Com o objectivo de contribuir no esforço nacional de prevenção e controlo da pandemia e da redução do seu impacto social e económico, a Cáritas Guiné-Bissau lançou esta terça-feira (19) um plano de emergência para desafiar a pandemia do covid-19.

O referido plano de emergência adoptou como objectivos específicos, a prevenção de ocorrência de mais casos, retardar a propagação da pandemia, prevenir a mortalidade, explorar mecanismos de retoma do ensino a vários níveis entre outros.

Na apresentação do plano, o coordenador geral da célula Padre Davis Sciocco anunciou que os trabalhos da sensibilização terão início na próxima semana com a distribuição de mais de 30 mil máscaras.

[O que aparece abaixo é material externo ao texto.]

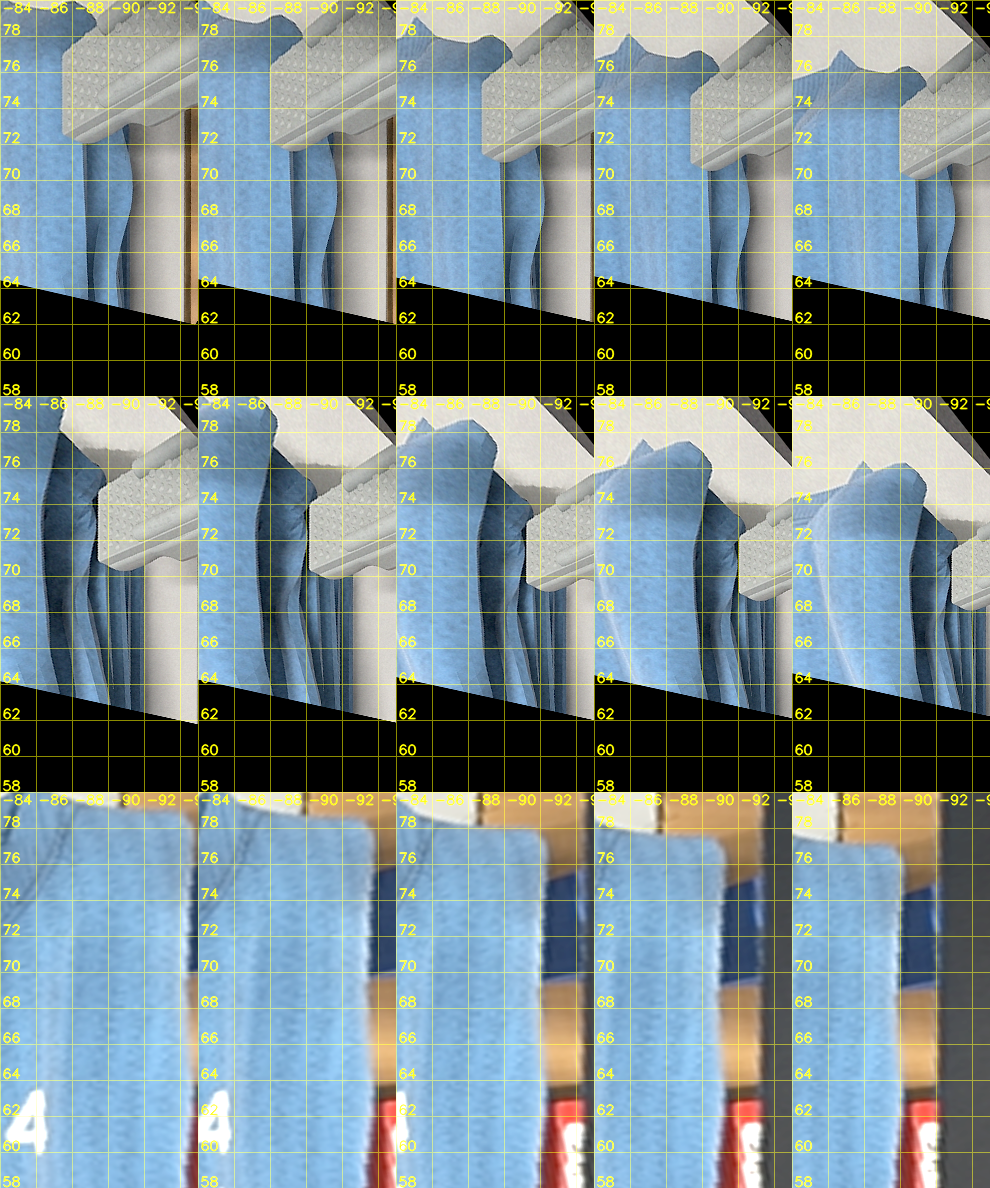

“ As caritas e a Igreja católica desde do começo já estavam a trabalhar, a primeira coisa foi suspender as celebrações nas igrejas e depois distribuição dos géneros aos mais necessitados, agora o plano que estamos a apresentar é para continuar a sensibilização e retardar a propagação”, disse para depois realçar que “ é fundamental o isolamento, o tratamento das pessoas e também oferecer a possibilidade de uma cura verdadeira. A sensibilização porta a porta será na próxima segunda-feira (25) em todo o país e vão ser distribuídas mais de 30 mil máscaras e cartazes para ajudar a população a perceber a gravidade da situação e as medidas que devem tomar”.

Por outro lado, o coordenador afirmou que a igreja católica está a trabalhar num plano da retoma do ensino mas só nas suas estruturas do ensino.

“ A intervenção da igreja neste caso do ensino é só nas suas estruturas porque não pode intervir nas escolas do estado. A nível do impacto social e luta contra a pobreza, estamos reforçando capacidade das caritas paroquiais para poderem fazer pesquisas e individuar as pessoas mais vulnerais e que estão a sofrer com estado de emergência”, afirmou o sacerdote.

O coordenador da célula sublinhou que enquanto não tiveram tudo que é necessário para a protecção, isolamento e o acompanhamento dos pacientes, os hospitais da igreja católica não vão receber os doentes de coronavírus.

“ No acordo com o estado, a igreja vai oferecer as estruturas sanitárias e o estado vai fornecer tudo que é necessário, porém, enquanto não tivermos tudo que é preciso para a protecção, isolamento, o acompanhamento e cura dos pacientes, esses hospitais não vão receber os doentes de coronavírus para não causar infecções e mortes”, garantiu.

De referir que o plano de resposta ao combate ao covid-19 necessita de cerca de 3,5 milhões de euros.